Exploiting Content from the Web

One of our main domain of application is that of Web content. We investigate methods to acquire and exploit content from the Web.

In [30], we analyze form-based websites to discover sequences of actions and values that result in a valid form submission. Rather than looking at the text or DOM structure of the form, our method is driven by solving constraints involving the underlying client-side JavaScript code. In order to deal with the complexity of client-side code, we adapt a method from program analysis and testing, concolic testing, which mixes concrete code execution, symbolic code tracing, and constraint solving to find values that lead to new code paths. While concolic testing is commonly used for detecting bugs in stand-alone code with developer support, we show how it can be applied to the very different problem of filling Web forms.
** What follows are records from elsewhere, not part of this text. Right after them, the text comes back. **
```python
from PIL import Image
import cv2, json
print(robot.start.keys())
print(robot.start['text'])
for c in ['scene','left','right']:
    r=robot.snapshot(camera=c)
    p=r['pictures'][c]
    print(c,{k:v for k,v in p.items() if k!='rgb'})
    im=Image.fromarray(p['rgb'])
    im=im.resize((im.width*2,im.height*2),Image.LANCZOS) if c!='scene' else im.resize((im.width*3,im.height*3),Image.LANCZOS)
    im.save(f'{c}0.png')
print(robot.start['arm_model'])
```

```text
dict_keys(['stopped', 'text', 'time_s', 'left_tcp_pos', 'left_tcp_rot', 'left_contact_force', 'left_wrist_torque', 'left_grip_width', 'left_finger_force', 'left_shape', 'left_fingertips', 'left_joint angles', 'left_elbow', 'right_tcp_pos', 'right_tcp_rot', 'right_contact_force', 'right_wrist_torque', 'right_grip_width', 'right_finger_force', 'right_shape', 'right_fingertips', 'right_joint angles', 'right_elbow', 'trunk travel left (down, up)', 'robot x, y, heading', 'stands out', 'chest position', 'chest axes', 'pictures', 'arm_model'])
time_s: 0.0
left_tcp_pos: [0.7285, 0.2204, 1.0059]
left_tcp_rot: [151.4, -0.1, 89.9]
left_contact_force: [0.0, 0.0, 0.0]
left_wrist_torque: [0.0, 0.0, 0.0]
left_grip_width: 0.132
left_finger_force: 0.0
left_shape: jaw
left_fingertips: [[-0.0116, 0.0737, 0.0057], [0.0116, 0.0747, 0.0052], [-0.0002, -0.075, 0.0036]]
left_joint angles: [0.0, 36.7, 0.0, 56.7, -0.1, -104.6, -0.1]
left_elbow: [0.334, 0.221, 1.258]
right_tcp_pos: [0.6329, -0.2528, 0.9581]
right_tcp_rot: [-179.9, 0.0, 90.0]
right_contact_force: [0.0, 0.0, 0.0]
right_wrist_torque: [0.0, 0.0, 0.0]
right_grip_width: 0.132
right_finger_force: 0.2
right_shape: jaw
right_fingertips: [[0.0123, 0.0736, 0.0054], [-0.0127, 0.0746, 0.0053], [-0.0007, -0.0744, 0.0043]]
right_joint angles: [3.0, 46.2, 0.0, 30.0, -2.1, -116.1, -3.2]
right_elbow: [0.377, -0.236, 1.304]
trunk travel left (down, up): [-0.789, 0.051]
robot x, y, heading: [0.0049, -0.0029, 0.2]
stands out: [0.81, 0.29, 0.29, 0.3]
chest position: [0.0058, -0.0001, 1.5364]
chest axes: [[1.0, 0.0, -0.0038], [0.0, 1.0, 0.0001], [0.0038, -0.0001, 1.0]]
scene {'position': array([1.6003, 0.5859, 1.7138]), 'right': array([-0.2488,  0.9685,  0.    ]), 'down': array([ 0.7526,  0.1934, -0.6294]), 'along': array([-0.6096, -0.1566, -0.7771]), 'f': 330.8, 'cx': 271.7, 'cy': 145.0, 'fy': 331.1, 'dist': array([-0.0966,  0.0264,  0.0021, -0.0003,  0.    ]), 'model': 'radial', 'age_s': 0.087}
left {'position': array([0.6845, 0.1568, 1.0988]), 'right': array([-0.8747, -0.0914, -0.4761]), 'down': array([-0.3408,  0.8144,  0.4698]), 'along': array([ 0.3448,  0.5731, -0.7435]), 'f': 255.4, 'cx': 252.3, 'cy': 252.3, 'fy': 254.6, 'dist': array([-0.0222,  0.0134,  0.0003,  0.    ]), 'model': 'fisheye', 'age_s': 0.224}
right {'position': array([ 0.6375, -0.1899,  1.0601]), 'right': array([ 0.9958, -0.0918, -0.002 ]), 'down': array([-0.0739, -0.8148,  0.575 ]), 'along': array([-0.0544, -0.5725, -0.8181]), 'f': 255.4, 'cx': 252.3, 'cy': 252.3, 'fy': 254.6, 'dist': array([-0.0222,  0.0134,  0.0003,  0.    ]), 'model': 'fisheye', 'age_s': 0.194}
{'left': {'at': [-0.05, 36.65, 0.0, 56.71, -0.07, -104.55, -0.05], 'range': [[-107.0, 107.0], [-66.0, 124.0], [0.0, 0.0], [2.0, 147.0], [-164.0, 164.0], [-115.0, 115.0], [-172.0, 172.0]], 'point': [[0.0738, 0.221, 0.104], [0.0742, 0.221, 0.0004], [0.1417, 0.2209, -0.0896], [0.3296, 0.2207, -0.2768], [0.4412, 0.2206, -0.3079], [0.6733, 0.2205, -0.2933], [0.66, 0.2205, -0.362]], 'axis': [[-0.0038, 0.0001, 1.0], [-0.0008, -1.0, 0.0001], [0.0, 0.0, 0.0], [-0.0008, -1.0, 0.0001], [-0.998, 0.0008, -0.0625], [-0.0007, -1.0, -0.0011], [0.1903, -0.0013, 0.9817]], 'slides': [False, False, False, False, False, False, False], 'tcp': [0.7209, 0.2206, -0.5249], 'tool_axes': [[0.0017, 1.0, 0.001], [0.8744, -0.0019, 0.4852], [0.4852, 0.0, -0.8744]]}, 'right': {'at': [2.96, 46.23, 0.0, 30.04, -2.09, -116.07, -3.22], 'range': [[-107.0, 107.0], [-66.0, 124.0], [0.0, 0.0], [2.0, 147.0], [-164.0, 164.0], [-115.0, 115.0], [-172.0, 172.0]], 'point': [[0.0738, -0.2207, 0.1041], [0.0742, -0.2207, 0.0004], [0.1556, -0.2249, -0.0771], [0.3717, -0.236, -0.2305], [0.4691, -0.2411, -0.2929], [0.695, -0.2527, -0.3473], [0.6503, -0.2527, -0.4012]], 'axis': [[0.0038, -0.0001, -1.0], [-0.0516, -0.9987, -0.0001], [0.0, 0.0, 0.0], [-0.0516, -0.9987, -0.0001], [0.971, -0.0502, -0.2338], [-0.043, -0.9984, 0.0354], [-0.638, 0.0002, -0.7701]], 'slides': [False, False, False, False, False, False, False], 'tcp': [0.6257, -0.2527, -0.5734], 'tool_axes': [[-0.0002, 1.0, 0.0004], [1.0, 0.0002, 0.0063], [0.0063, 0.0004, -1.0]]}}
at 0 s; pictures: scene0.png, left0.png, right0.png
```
We evaluate our system on a benchmark of both real and synthetic Web forms.

In [21], we investigate focused crawling: collecting as many Web pages relevant to a target topic as possible while avoiding irrelevant pages, reflecting limited resources available to a Web crawler. We improve on the efficiency of focused crawling by proposing an approach based on reinforcement learning. Our algorithm evaluates hyperlinks most profitable to follow over the long run, and selects the most promising link based on this estimation. To properly model the crawling environment as a Markov decision process, we propose new representations of states and actions considering both content information and the link structure. The size of the state-action space is reduced by a generalization process. Based on this generalization, we use a linear-function approximation to update value functions. We investigate the trade-off between synchronous and asynchronous methods. In experiments, we compare the performance of a crawling task with and without learning; crawlers based on reinforcement learning show better performance for various target topics.

Finally, in [23], [24] we propose a framework to follow the dynamics of vanished Web communities, based on the exploration of corpora of Web archives. To achieve this goal, we define a new unit of analysis called Web fragment: a semantic and syntactic subset of a given Web page, designed to increase historical accuracy. This contribution has practical value for those who conduct large-scale archive exploration (in terms of time range and volume) or are interested in computational approaches to Web history and social science.